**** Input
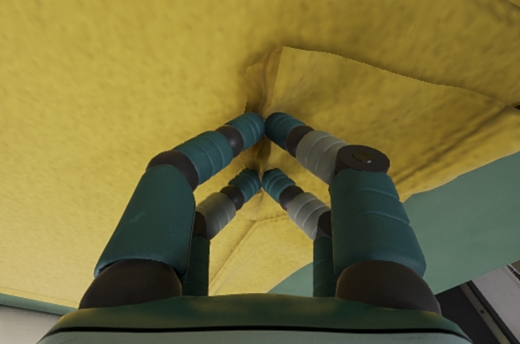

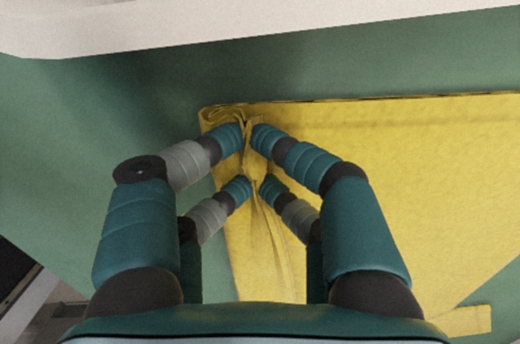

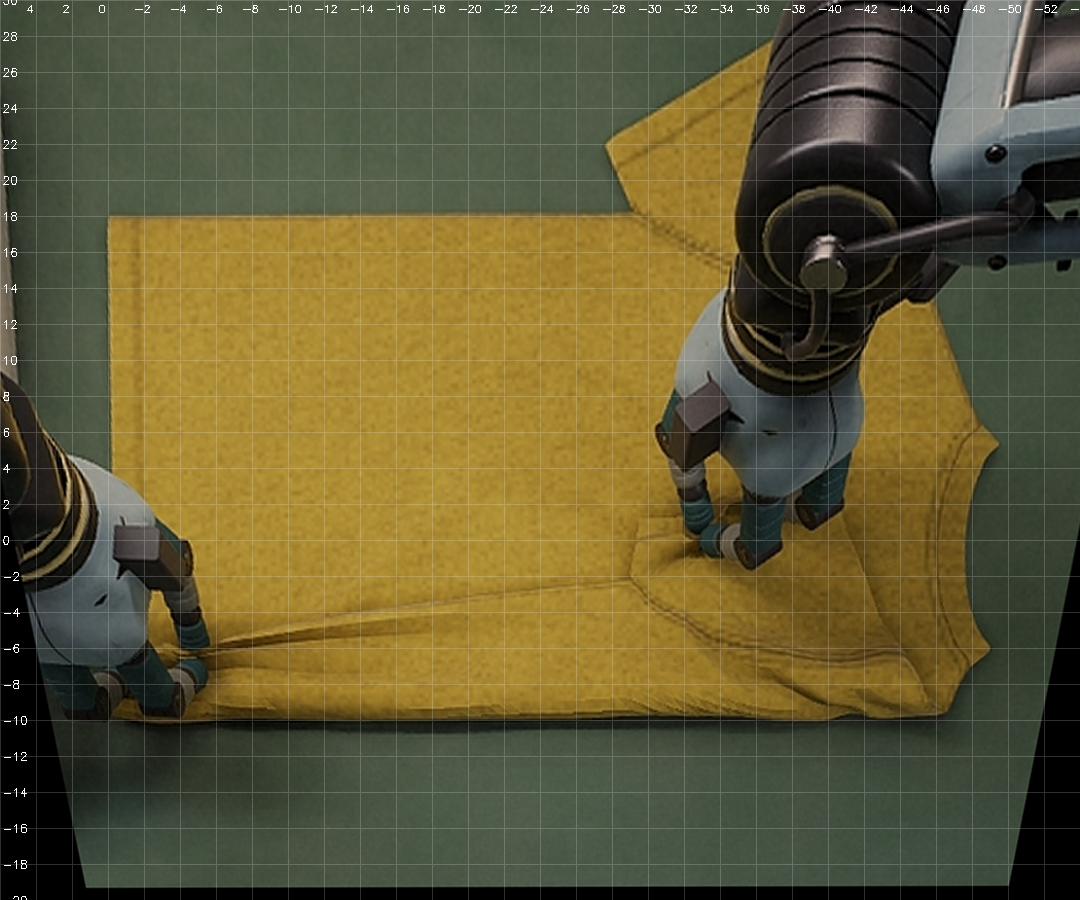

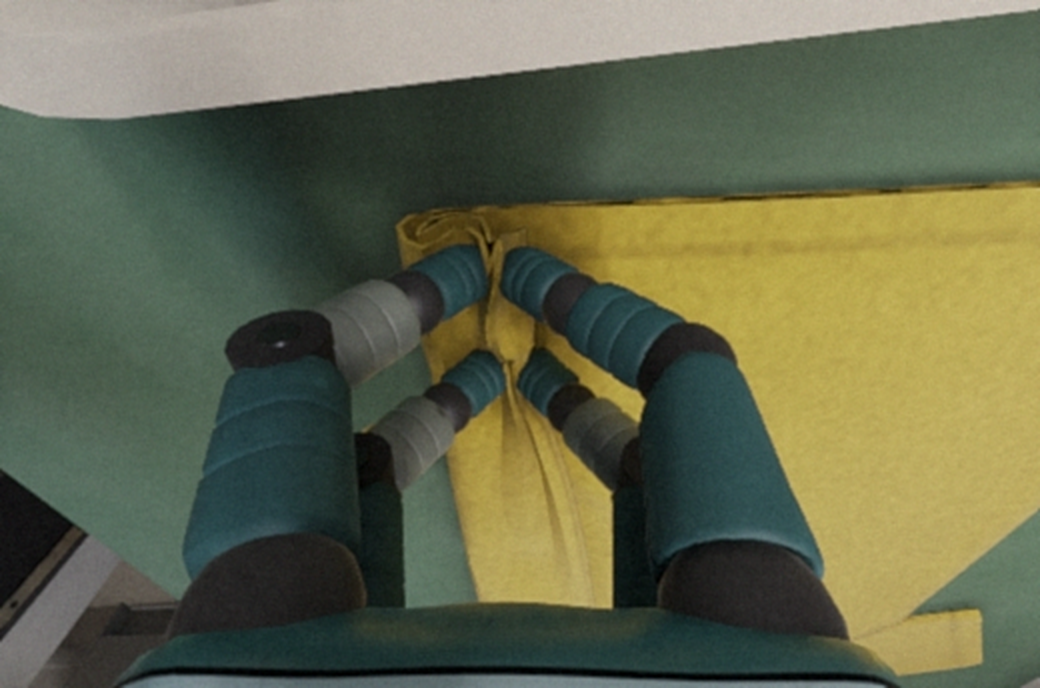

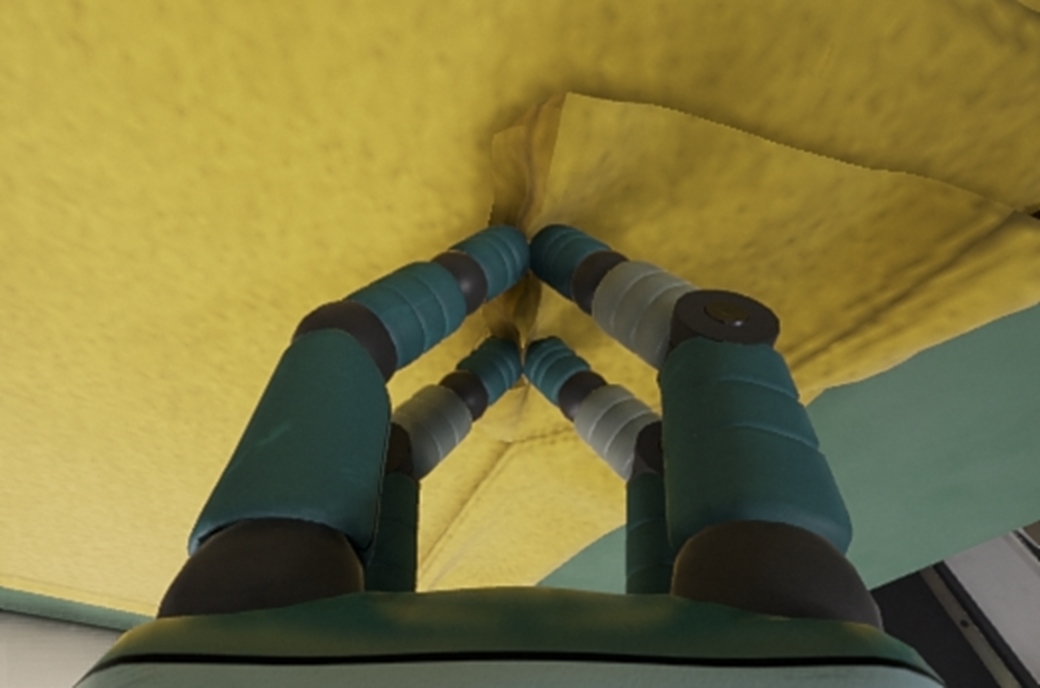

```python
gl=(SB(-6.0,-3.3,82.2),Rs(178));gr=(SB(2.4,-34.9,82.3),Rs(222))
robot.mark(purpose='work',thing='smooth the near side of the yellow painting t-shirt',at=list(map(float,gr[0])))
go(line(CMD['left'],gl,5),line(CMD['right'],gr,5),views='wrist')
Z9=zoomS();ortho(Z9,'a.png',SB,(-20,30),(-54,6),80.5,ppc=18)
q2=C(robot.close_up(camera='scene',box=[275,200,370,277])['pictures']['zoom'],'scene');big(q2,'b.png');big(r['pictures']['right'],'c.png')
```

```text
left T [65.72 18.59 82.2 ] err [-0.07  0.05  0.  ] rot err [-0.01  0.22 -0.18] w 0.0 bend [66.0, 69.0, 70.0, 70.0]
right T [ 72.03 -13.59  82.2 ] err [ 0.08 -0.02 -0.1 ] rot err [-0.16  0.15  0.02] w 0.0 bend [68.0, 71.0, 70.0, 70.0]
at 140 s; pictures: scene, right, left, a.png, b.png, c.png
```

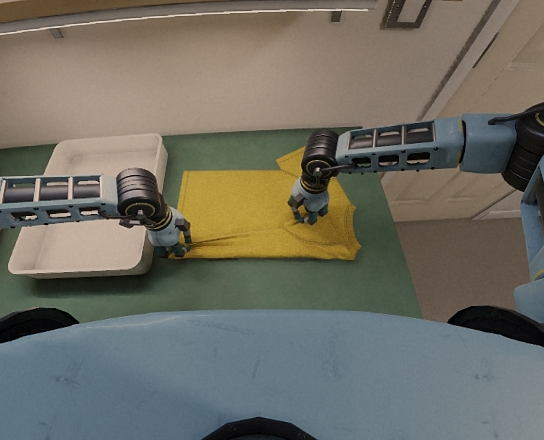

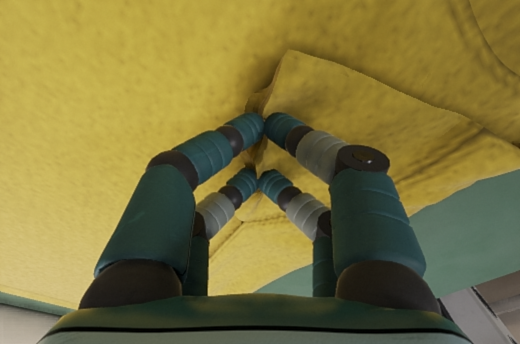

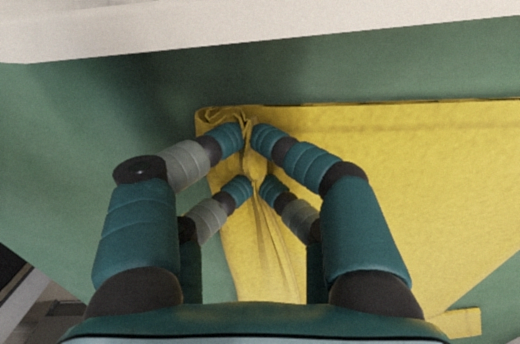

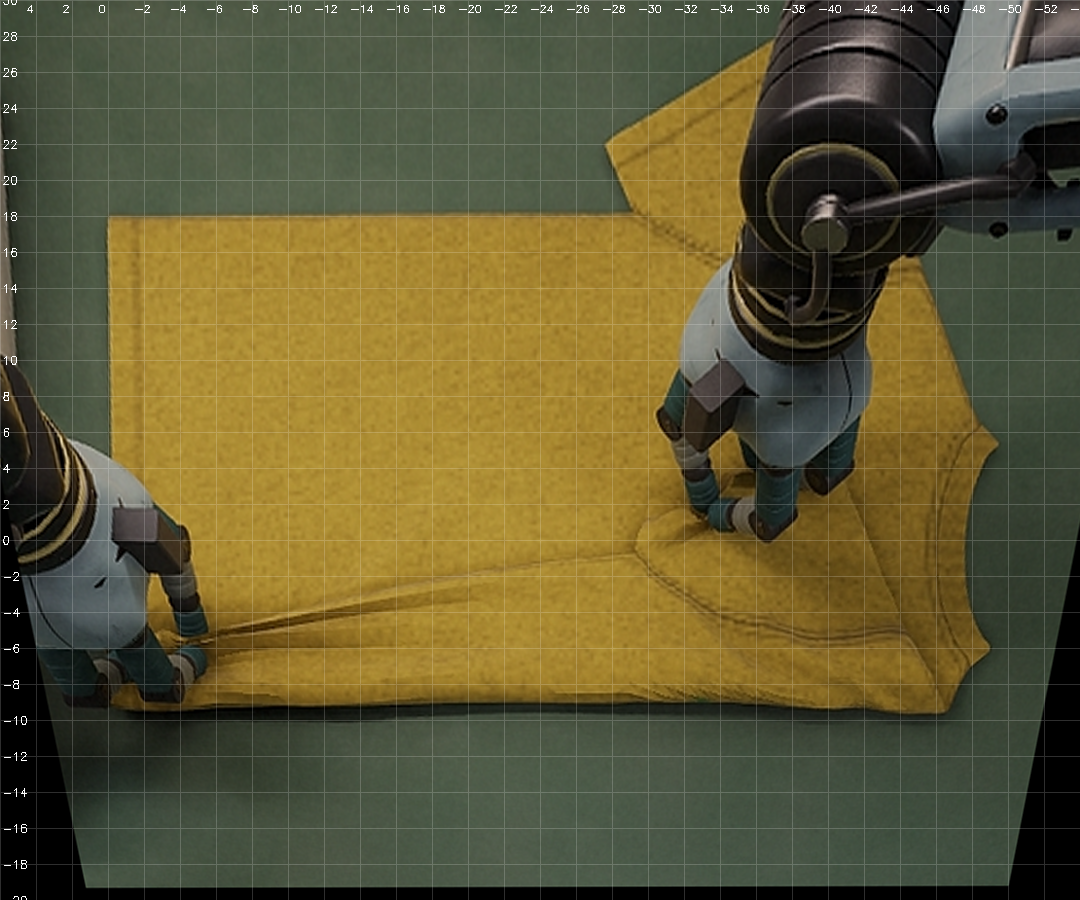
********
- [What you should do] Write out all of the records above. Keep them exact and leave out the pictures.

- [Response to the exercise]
```python
gl=(SB(-6.0,-3.3,82.2),Rs(178));gr=(SB(2.4,-34.9,82.3),Rs(222))
robot.mark(purpose='work',thing='smooth the near side of the yellow painting t-shirt',at=list(map(float,gr[0])))
go(line(CMD['left'],gl,5),line(CMD['right'],gr,5),views='wrist')
Z9=zoomS();ortho(Z9,'a.png',SB,(-20,30),(-54,6),80.5,ppc=18)
q2=C(robot.close_up(camera='scene',box=[275,200,370,277])['pictures']['zoom'],'scene');big(q2,'b.png');big(r['pictures']['right'],'c.png')
```

```text
left T [65.72 18.59 82.2 ] err [-0.07  0.05  0.  ] rot err [-0.01  0.22 -0.18] w 0.0 bend [66.0, 69.0, 70.0, 70.0]
right T [ 72.03 -13.59  82.2 ] err [ 0.08 -0.02 -0.1 ] rot err [-0.16  0.15  0.02] w 0.0 bend [68.0, 71.0, 70.0, 70.0]
at 140 s; pictures: scene, right, left, a.png, b.png, c.png
```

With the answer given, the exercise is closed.